Innovative Features of the Modern Santa Maria Grill
Heading into the last part of summer and early fall, there is still plenty of time for outdoor cookouts and neighborhood BBQs. That’s good news for the folks who consider themselves great outdoor master chefs.
If you want to move to the front of the class as an outdoor chef, you need to consider the kind of outdoor cooking equipment you use. Of course, that references the kind of grill you are using. If you want to take your cues from the best outdoor barbecuers in the world, consider using a Santa Maria-style grill.
To save you a little research time, here is some information about the modern Santa Maria-style grill and some of the most recent innovative features that have made it more effective, efficient, and or easy to use.
What is a Santa Maria Grill?
Starting with the basics, it behoove you to know what a Santa Maria grill is and how it works. A Santa Maria-style grill will likely produce the best BBQ you have ever tasted.
A Santa Maria-style grill is a traditional outdoor cooking grill with a rich history. It comes as a stand-alone grill or on a cart, making it easy to move from one place to another. The feature that best identifies a Santa Maria-style grill is the firebox in an enclosed box under the grates. It’s the enclosed box that creates the extra heat that gets evenly distributed over the cooking surface. This, in turn, gives an even cook across the meat. Intense heat is created by using fresh oak hardwood instead of coal briquettes.
As for the grates, they are not enclosed but instead open to the air. These grills can come with a single solid grate or as split cooking grates.
They come in various sizes, from the small “backyard” models to the oversized models that professional BBQ cooking experts use. Most models are made from iron or metal materials.
History of Santa Maria Barbequing
The history of the Santa Maria way of barbequing is deeply embedded in the American West. It started in the 19th century when wagon trains were traveling across the western states into California. This barbequing methodology was created so that wagon train cooks and ranchers could cook large batches of pork and beef for large groups of travelers. Over the last few decades, smaller models have been developed for single-family backyard barbecues.
The “tri-tip beef” cooking originated in Santa Maria (California), indicating how Santa Maria-style grills got their name. Today, barbequing competitions are ruled by BBQ pro chefs who would never cook with anything else.
Modern Innovative Features
Innovation always makes things more effective, efficient, and easy to use. Recent innovations in the Santa Maria-style grill space have certainly upped the barbequing ante for both backyard cooks and pros. Here are a few modern innovations of note:
– The ability to buy kits and customize a Santa Maria-style grill has opened the door for cooks to create a grill that meets their specific size and grilling standards.
– The addition of under-grill storage cabinets has given chefs a convenient and easily accessible place to store their cooking utensils and cooking supplies (spices, hot pads, etc.).
– Developing a larger selection of hand crank configurations helps bring a bit of style to these “coking machines.” These cranks allow cooks to raise easily and lower grates above the heat.

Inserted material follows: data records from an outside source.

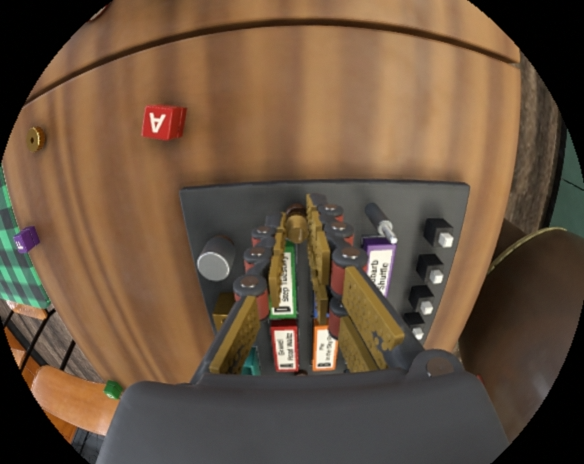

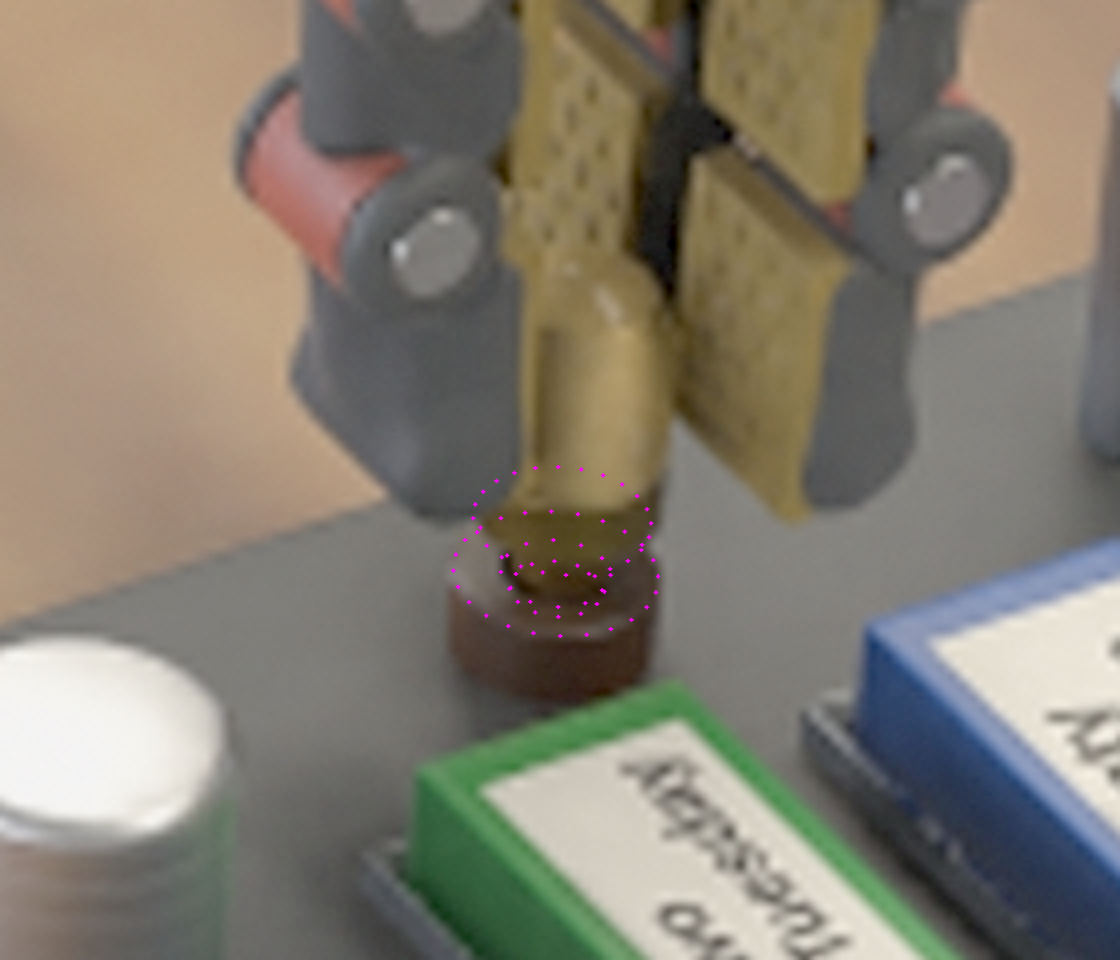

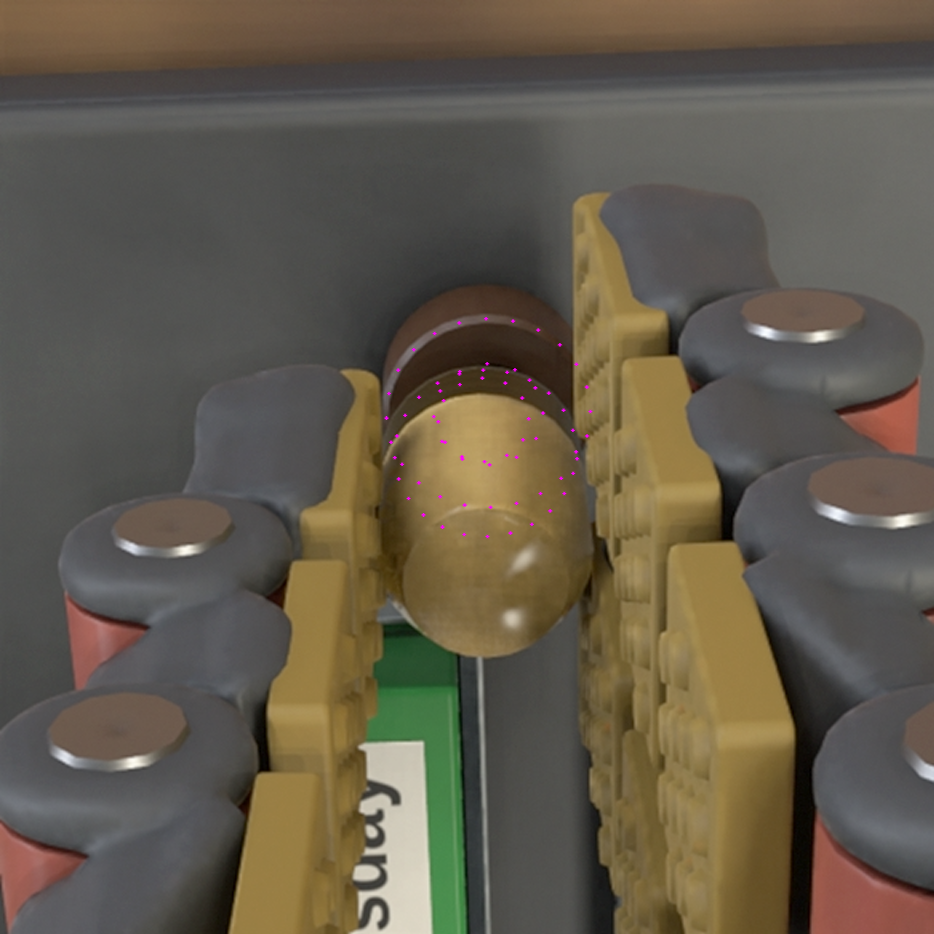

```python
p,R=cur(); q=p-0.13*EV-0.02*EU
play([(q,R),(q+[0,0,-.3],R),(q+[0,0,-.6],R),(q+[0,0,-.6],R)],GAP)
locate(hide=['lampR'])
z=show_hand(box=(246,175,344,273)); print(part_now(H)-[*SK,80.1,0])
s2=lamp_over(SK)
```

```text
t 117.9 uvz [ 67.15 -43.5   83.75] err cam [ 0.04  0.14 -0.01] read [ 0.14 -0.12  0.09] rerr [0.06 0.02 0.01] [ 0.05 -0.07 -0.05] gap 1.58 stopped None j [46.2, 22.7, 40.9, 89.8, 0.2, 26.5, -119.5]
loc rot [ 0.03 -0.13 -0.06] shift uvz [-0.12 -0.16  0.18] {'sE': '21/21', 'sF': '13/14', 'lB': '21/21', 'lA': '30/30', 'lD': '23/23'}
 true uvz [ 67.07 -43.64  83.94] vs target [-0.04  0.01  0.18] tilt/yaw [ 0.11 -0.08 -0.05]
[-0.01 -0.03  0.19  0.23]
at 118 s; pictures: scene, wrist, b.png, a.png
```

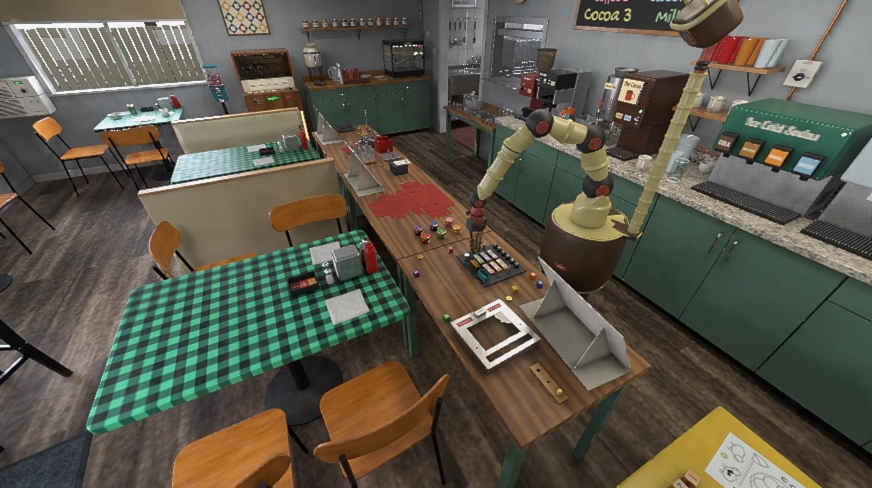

This helps to ensure that cooks have more control over the cooking process. Automated cranks are now available as a most recent innovation.
Carbon steel in manufacturing has increased the durability of Santa Maria-style grills and fireboxes. Carbon steel is a great conductor of heat during the grilling process.
Conclusion
If you truly enjoy cooking BBQ outside, you could emulate the pros. You can start that process by investing in your own Santa Maria grill. Once you have BBQed meat the right way, no other way is going ever to meet your standards.